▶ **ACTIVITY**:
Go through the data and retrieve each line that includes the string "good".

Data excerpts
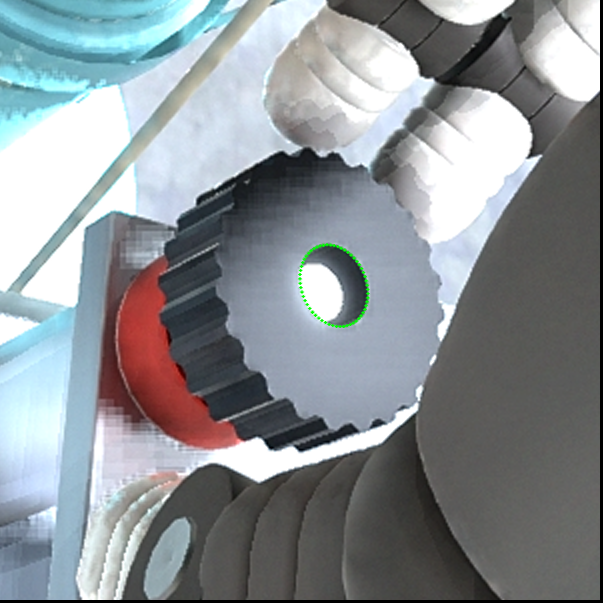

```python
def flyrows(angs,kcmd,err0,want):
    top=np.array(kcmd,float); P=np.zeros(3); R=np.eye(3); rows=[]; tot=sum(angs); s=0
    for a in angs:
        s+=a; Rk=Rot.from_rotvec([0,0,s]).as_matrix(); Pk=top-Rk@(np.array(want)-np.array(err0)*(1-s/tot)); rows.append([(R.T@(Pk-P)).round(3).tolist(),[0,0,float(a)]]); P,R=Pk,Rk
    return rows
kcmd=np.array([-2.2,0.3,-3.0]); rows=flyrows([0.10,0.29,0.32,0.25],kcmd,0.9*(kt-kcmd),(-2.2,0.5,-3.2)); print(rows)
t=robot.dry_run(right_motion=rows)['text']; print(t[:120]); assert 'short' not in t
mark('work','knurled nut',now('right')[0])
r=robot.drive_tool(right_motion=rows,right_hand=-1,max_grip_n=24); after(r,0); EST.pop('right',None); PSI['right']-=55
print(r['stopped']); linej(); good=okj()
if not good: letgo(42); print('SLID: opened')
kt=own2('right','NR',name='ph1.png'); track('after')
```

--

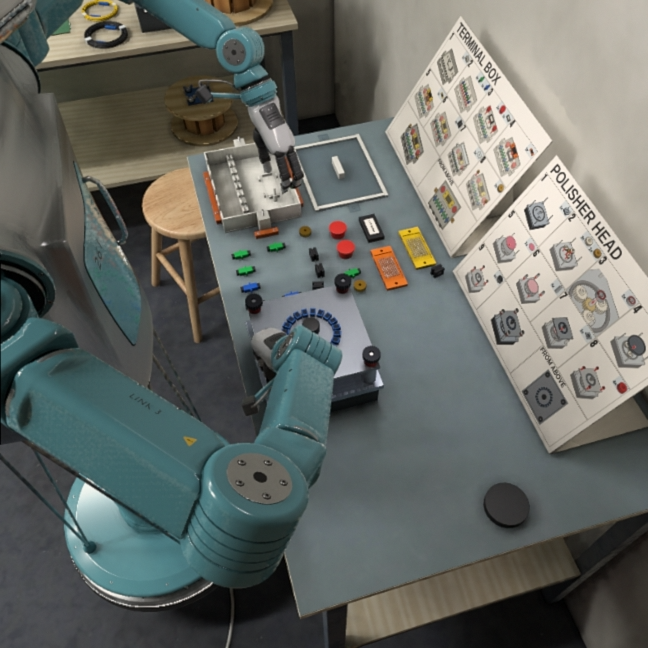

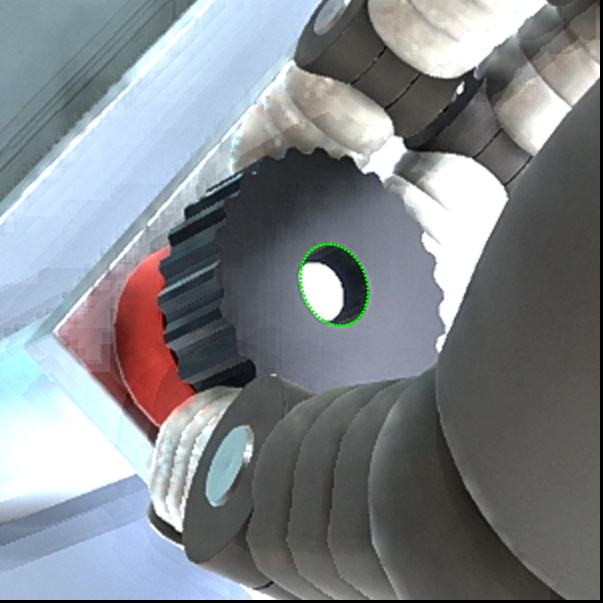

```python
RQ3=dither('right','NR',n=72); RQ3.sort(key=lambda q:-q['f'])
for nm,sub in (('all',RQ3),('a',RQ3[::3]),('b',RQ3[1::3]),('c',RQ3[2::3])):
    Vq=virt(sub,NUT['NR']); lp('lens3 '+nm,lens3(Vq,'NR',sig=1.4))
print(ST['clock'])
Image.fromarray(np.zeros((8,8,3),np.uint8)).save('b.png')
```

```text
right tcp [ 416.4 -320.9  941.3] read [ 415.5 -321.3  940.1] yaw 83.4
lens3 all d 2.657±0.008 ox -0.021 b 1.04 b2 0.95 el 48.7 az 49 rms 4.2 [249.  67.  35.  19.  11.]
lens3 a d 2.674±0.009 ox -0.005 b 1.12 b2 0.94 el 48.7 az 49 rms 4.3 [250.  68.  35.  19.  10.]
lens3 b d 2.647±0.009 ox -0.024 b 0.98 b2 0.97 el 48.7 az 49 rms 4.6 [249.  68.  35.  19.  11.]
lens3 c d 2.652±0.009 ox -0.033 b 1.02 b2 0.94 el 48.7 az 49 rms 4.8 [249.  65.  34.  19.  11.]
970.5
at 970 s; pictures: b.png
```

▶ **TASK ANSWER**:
print(r['stopped']); linej(); good=okj()
if not good: letgo(42); print('SLID: opened')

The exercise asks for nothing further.